Ti and Spi, Carrollian extended boundaries at timelike and spatial infinity

TL;DR

This paper introduces invariant extended boundary notions at timelike and spacelike infinity in asymptotically flat spacetimes, linking them to asymptotic symmetries and Carrollian geometries.

Contribution

It defines Ti and Spi boundaries from asymptotic metric data, demonstrating their relevance and symmetry properties, and connects them to scattering data and Carrollian structures.

Findings

Ti and Spi are invariant boundaries constructed from asymptotic data.

Automorphisms of Ti and Spi correspond to asymptotic symmetries.

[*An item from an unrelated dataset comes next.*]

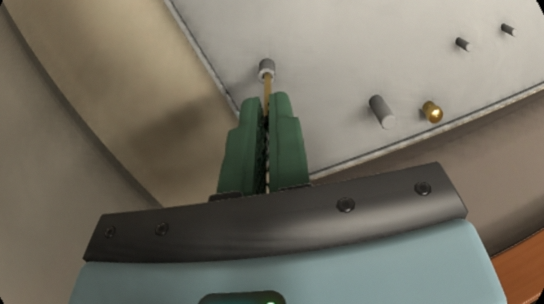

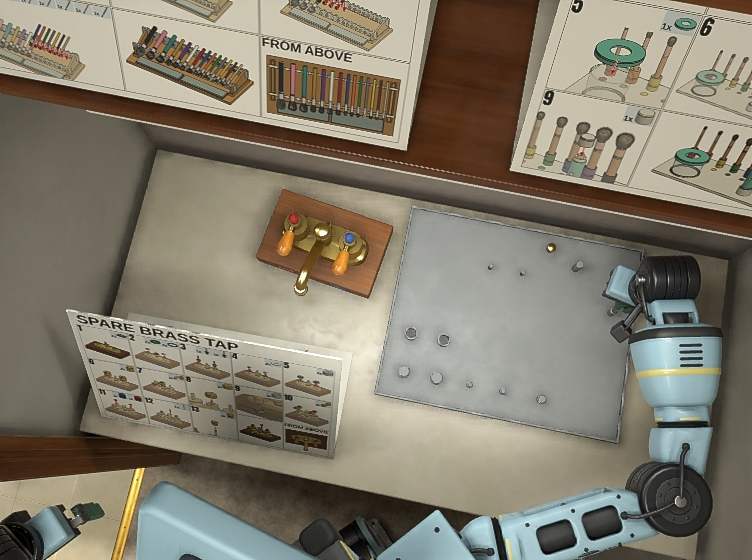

Carrollian geometries reduce symmetry groups to BMS or Poincaré.

Abstract

The goal of this paper is to provide a definition for a notion of extended boundary at time and space-like infinity which, following Figueroa-O'Farril--Have--Prohazka--Salzer, we refer to as Ti and Spi. This definition applies to asymptotically flat spacetime in the sense of Ashtekar--Romano and we wish to demonstrate, by example, its pertinence in a number of situations. The definition is invariant, is constructed solely from the asymptotic data of the metric and is such that automorphisms of the extended boundaries are canonically identified with asymptotic symmetries. Furthermore, scattering data for massive fields are realised as functions on Ti and a geometric identification of cuts of Ti with points of Minkowksi then produces an integral formula of Kirchhoff type. Finally, Ti and Spi are both naturally equipped with (strong) Carrollian geometries which, under mild assumptions, enable to reduce the symmetry group down to the BMS group, or to Poincar\'e in the flat case. In particular, Strominger's matching conditions are naturally realised by restricting to Carrollian geometries compatible with a discrete symmetry of Spi.